- Born: December 17, 1982 (age 43) The Bronx, New York City, U.S.
- Education: Wesleyan University
- Occupations: Comedian, actor
- Years active: 2009–present

= Vladimir Caamaño =

American comedian and actor

Vladimir "Vlad" Caamaño (sometimes spelled Caamano) is an American comedian and actor.

==Career==
Vladimir Caamaño was born in the Bronx to "a very traditional Dominican American family". His father was the superintendent to the building that he lived in. Much of Vlad's humor stems from his father and his personal life of which he tends to constantly mock in his stand up. He grew up in the Bronx and Washington Heights, Manhattan.

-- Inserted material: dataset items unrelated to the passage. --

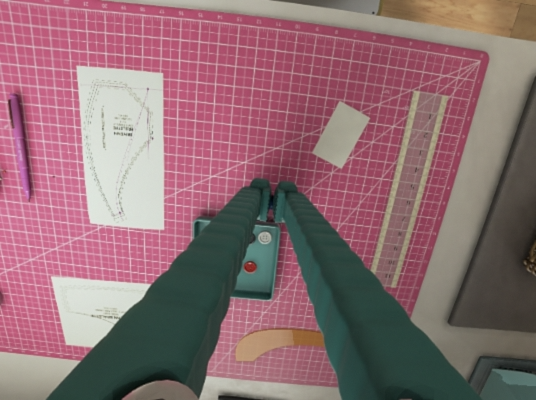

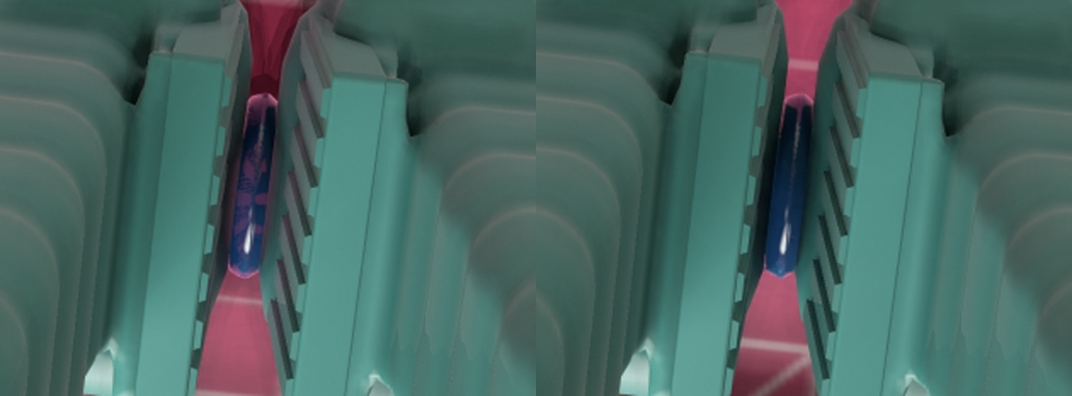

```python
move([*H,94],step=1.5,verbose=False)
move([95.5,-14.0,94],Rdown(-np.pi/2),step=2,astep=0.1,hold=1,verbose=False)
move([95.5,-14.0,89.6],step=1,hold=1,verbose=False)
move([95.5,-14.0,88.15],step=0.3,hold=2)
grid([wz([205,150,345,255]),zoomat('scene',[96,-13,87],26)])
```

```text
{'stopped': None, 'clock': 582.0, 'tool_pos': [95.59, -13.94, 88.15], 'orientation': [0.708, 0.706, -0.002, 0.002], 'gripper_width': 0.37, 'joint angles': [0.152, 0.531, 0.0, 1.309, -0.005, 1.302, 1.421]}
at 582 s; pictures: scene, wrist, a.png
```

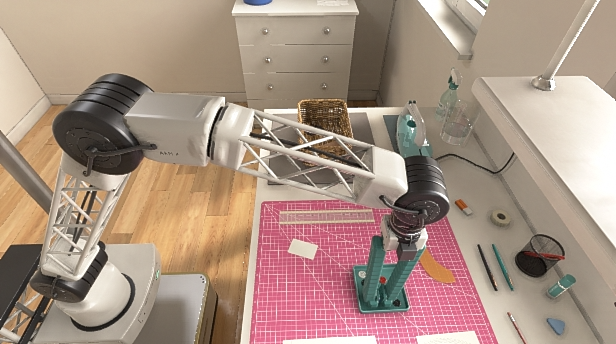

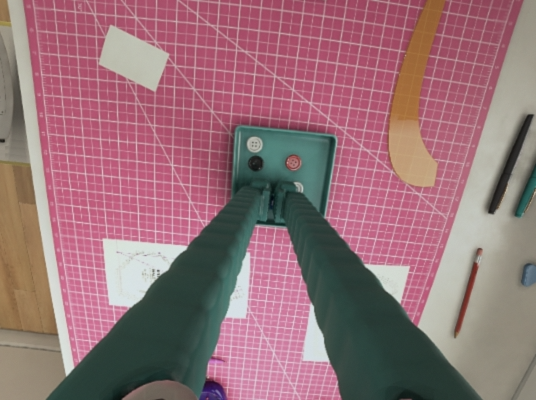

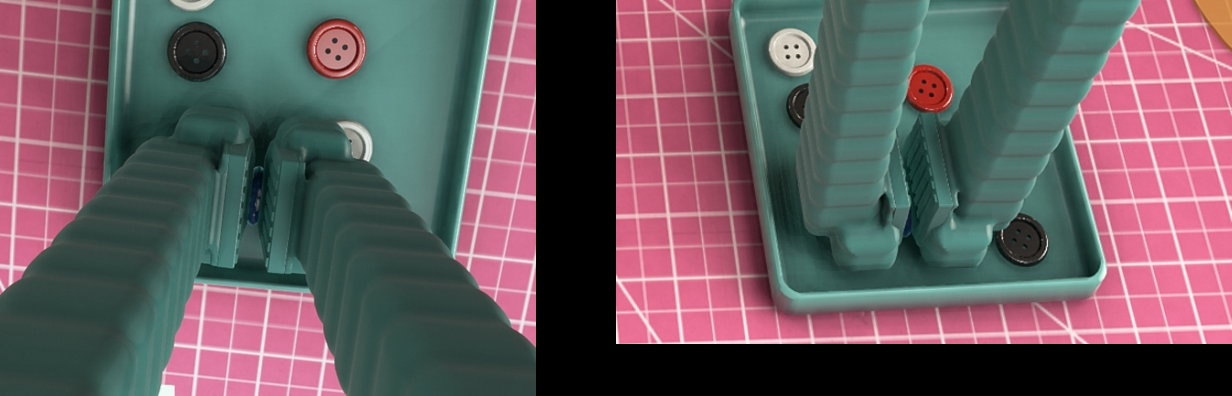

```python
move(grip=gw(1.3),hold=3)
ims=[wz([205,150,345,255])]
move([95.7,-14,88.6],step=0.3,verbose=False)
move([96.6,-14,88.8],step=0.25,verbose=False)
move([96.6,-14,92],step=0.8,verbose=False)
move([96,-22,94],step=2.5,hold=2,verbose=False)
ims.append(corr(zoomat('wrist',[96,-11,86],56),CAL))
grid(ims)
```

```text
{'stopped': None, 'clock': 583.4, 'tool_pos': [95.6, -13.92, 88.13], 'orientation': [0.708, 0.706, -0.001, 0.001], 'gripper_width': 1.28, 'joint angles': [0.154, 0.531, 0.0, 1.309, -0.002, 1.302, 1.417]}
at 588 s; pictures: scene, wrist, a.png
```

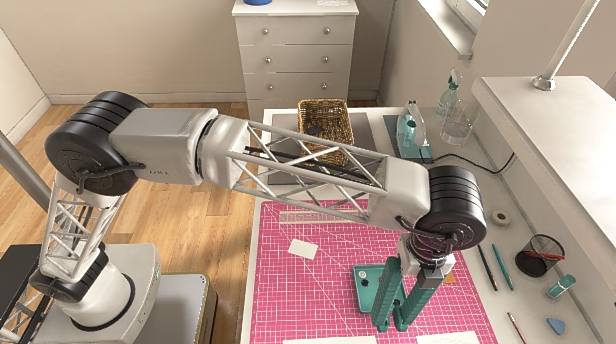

He graduated Wesleyan University and began to perform stand-up full-time at comedy clubs most notably The Stand Comedy Club, Gotham Comedy Club, Dangerfield's and Comic Strip Live. He signed with producers Adam Sztykiel and Bill Lawrence to create a pilot for a sitcom based around his personal life called A Bronx Life for NBC. The pilot was not picked up, but Vlad has expressed hope of it getting picked up by another network.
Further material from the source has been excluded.